Une dame vend près de 27 000 francs suisses avec détermination. Derrière elle, Musa, 19 ans, étudiant en économie, est venu vendre 1000 francs en obtenant un cours de 1,08. «Je m’y connais un minimum en économie, explique le jeune homme. Je sais que la Suisse ne peut pas faire tomber le franc plus bas et que l’euro va donc bientôt remonter. S’il revient à 1,20, j’aurai gagné un peu plus de 100 francs.» Julien, 22 ans, étudiant en informatique habitant en France, est plus dubitatif.
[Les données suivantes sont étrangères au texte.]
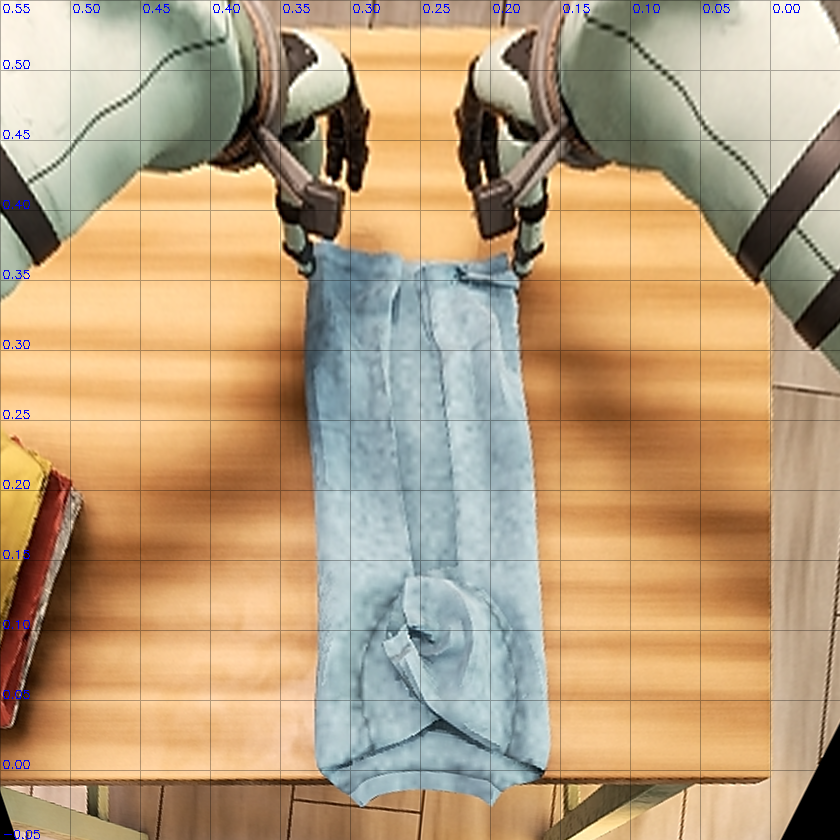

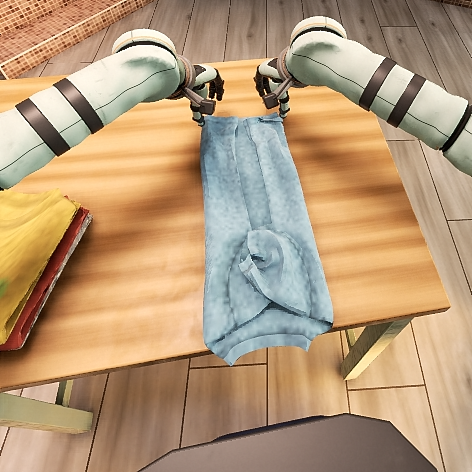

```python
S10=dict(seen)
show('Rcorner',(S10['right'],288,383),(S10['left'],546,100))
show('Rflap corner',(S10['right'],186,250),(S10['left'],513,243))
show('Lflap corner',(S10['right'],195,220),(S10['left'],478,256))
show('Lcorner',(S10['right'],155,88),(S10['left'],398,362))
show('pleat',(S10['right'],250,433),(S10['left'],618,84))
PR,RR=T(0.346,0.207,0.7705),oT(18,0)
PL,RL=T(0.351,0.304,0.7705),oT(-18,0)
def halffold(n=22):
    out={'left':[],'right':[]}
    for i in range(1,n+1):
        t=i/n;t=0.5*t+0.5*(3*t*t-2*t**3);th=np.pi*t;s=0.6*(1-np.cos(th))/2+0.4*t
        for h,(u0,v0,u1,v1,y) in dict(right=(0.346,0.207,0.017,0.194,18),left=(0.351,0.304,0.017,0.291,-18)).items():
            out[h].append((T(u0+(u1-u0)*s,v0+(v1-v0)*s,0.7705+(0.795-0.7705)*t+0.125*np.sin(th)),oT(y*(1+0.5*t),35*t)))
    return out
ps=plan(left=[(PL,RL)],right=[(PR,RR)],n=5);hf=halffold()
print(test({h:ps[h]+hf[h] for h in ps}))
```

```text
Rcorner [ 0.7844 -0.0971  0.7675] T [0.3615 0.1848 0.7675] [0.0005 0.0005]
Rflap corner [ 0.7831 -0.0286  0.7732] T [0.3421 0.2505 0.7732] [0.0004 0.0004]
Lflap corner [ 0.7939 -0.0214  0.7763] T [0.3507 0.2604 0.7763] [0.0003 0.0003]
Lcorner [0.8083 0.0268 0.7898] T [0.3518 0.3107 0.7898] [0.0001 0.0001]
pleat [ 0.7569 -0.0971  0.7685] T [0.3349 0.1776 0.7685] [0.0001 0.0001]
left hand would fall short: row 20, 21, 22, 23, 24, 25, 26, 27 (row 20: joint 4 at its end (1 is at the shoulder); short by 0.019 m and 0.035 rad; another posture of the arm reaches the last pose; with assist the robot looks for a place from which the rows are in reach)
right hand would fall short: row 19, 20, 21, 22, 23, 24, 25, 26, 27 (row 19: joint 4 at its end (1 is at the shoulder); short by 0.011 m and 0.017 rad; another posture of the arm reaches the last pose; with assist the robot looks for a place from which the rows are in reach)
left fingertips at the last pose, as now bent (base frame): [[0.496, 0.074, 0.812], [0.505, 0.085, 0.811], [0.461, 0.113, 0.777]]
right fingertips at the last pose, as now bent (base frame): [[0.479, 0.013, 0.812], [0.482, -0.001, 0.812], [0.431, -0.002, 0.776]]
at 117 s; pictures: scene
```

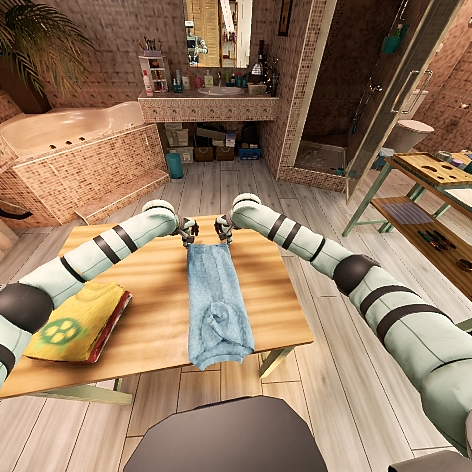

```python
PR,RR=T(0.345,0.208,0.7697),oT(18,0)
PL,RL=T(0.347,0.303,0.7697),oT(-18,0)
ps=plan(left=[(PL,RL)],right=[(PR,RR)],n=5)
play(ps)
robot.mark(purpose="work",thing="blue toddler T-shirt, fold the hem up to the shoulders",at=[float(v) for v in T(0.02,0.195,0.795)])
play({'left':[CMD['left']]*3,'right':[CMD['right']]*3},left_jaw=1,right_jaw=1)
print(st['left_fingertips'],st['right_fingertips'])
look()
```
Il est déjà venu à midi voir à quel prix s’échangeaient les devises. Il est de retour à 15 h et l’euro a déjà perdu 10 centimes. «Savez-vous à quelle heure aura lieu la prochaine actualisation du taux?» Personne ne sait lui répondre. Il attendra encore. «De toute façon, j’ai conscience que nous ne sommes que le dernier maillon de la chaîne et qu’il y aura toujours quelqu’un d’autre qui se fait des marges en amont», analyse-t-il.